Самое золотое для поэтов времечко. Они тоже подались вслед за Хлестаковым — в Пушкины, в Гоголи. Никого не удержишь. Сам себе — царь. Начались неприятности. Все люди — как люди, и вдруг — поэт. Кто позволил? Откуда взялся? Сам. Ха-ха. Сам?!
Пушкин больнее других почувствовал самозванца. Кто ещё до таких степеней поднимал поэта, так отчаянно играл в эту участь, проникался её духом и вкусом? Правда, поэт у него всегда свыше, милостью Божьей, не просто «я — царь», а помазанник. Так ведь и у самозванцев, тем более у пушкинских самозванцев, было сознание свыше им выпавшей карты, предназначенного туза. Не просто объявили себя, а поверили, что должны объявиться. Врут — и верят. «Тень Грозного меня усыновила!..»
Смотрите-ка: Пушкина точно так же усыновила тень Петра! Дедушка-крестник? Знаем мы этих крестников!.. Ведь точно такой же трюк выкинул Пугачёв. Ещё не замышляя никаких мятежей, а много раньше, ради красного словца, и Пушкин, очевидно, не знал этой интересной детали. Не знал, но повторил — в своей биографии.
Ещё на действительной службе Пугачёву как-то случилось напиться, и спьяну он хвастал саблей (хорошее оружие давали за какие-нибудь заслуги).
«А как он ещё заслуг никаких тогда не зделал, а отличным быть всегда хотелось, то сказал: сабля ему пожалована, потому что он крестник государя Петра. Сие сказано, заклинается злодей, ни от каких иных намерений, кроме, чтоб тем произвесть в себе отличность от других. Слух сей пронёся между казаков и дошёл до полковника Ефима Кутейникова, но, однакож, не поставили ему сие слово в преступление, а только смеялись» (Протокол допроса 2–6 октября 1774 г. в Симбирске)[13].
И Пушкину и Пугачёву ссылка на петровского крестника внутренне послужила трамплином, для того чтобы прыгнуть в Петры. Отличность же в себе от других произвесть Пушкину всегда улыбалось (общая черта поэтов и самозванцев).

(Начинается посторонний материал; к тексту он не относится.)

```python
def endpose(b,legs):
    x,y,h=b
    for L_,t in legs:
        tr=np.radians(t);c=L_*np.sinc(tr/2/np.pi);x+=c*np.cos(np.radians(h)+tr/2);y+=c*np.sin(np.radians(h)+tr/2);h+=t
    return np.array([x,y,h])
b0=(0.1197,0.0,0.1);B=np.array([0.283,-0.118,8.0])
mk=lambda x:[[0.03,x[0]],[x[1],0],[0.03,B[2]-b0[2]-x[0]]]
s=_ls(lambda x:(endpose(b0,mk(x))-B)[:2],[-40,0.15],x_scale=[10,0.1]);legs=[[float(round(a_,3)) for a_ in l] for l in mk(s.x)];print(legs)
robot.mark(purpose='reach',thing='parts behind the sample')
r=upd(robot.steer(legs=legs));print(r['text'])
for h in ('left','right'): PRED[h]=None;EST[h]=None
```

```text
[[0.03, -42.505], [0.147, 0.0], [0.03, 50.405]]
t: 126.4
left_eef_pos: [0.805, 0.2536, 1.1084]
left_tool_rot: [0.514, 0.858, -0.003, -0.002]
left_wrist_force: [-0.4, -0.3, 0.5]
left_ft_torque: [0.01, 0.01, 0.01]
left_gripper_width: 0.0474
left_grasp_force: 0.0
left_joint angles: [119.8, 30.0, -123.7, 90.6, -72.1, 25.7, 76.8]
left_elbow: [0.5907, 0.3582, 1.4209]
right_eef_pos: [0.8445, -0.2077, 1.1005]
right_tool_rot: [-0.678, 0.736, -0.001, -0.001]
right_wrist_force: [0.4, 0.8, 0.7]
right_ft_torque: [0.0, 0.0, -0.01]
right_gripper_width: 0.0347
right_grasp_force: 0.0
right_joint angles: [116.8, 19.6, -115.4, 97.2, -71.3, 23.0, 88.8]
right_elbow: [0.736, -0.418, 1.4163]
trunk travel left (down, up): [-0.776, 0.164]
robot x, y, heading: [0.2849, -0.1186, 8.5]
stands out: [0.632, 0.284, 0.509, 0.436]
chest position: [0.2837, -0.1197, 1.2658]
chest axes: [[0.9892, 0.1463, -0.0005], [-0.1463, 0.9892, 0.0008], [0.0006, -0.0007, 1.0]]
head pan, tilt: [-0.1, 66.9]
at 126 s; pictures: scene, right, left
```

Но более, чем во внешних приметах, она, эта отличность, давалась и подтверждалась в судьбе: человеку вдруг начинало подозрительно везти. У Пушкина мы помним, как это случилось, — так же у Пугачёва.
«Что ж принадлежит до его предприятиев завладеть всем, — в том и сам удивляется, что был сперва очень щастлив, а особливо при начале, как он показался у Яицкаго городка, было только согласников у него сто человек, а не схватили. Почему и уповает, что сие попущение Божеское к нещастию России» (Рапорт П. С. Потёмкину гвардии капитан-порутчика С. Маврина о поимке Пугачёва, 15 сентября 1774 г.).